My heart goes out to you, Julie. I know that, in these two years since my job of 21 years ended, my life has changed radically and I am well aware that I have been deprressed. I'm not on medication but I have thought of getting into therapy. It was hard losing the forensic nursing profession that I love so much and, though I had very close friends in the field, we seem distant from each other now.

Blogging has helped me tremendously and been a connection to the world. I still think therapy would help, though, and I plan to see someone, at least short term.

steviewren said...

I often feel hopeless...not in the way I used to feel depressed...I'm sure it has something to do with hormones...or the lack...not sure what. Some days are good and some aren't. But one thing I do know...everything is better when the sun is shining.

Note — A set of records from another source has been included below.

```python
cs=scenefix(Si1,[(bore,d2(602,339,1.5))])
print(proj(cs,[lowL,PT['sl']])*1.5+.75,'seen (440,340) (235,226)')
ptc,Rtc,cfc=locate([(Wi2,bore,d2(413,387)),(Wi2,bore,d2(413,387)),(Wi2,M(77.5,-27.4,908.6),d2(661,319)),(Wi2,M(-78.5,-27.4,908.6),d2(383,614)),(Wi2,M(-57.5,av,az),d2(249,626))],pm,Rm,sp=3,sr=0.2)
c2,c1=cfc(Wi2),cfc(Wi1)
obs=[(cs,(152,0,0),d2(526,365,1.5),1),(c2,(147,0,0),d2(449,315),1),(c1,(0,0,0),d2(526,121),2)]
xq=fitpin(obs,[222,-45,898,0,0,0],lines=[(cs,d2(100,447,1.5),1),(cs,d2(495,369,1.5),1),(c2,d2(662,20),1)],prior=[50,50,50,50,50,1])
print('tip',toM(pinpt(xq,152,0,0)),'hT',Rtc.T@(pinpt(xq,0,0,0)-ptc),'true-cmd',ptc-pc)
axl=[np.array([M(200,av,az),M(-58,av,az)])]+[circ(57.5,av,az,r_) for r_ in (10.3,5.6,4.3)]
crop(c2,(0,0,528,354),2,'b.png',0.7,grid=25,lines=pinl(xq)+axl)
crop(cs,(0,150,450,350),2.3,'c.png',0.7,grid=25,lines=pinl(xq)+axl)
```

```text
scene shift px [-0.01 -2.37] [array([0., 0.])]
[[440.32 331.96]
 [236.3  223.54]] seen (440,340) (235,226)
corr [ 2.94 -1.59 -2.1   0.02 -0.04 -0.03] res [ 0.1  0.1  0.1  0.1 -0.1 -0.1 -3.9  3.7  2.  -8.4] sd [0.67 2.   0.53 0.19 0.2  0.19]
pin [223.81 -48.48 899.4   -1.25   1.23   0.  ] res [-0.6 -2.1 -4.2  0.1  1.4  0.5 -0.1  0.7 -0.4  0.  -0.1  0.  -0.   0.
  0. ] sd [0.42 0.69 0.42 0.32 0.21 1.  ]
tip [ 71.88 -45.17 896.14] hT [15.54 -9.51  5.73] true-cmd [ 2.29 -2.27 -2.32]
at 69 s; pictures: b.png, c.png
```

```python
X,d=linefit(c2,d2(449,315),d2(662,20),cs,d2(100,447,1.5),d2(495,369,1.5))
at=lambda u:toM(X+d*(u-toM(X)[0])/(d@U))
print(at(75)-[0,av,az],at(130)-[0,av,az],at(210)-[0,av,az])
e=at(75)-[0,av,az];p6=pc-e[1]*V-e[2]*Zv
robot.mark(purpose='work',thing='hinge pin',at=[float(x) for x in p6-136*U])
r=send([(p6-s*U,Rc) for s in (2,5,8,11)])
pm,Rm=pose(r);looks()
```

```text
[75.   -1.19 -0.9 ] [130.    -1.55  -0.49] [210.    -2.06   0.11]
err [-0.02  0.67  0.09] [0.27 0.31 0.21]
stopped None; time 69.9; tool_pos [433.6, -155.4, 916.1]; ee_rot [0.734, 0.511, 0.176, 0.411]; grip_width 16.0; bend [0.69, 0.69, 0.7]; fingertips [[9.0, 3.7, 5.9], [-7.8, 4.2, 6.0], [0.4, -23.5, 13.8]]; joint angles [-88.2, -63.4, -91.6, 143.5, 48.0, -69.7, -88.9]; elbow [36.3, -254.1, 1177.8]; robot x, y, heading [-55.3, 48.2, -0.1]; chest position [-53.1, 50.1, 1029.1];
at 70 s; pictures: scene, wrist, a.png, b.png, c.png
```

Best wishes. You sound like you are on the right path. Rest and feel better.

Susan said...

As someone who has also suffered my whole life from depression and social anxiety I really relate to this post.

I think the biggest and most troubling myth about depression is that idea that "what do you have to be depressed about". I don't currently take medication, but I have in the past and I still battle the up hill struggle almost every day.

Mine (as you know) is like a heavy blanket of sadness - the news is so shockingly disturbing so much of the time. Globally as well as in our individual own back yards. I try to close my eyes & ears to much of what goes on as I easily become completely haunted by so many things. I think it's great that you are opening up about your struggles and you will help others by doing so.
Rock Steady Sweet One !! xo S

Christine's Arts said...

You are right on there, that we can't do it alone. I am the "I can take care of myself." type and it took me a long time to ask for help. Which I am so glad that I did. You have a wonderful blog and I enjoyed perusing very much. Thanks for posting. Keep on keeping on.

PrairiePeasant said...

Julie, depression is an illness and can affect anyone, no matter how positive or negative things in their life are. I'm glad that you are working on the road to recovery. Just remember that it is a process, sometimes lifelong, and you've shown tremendous courage and strength that will help you through it. Some people do have to be on medications for the long term, and if it helps them live life to the fullest, that's not a bad thing. Sending healing wishes your way!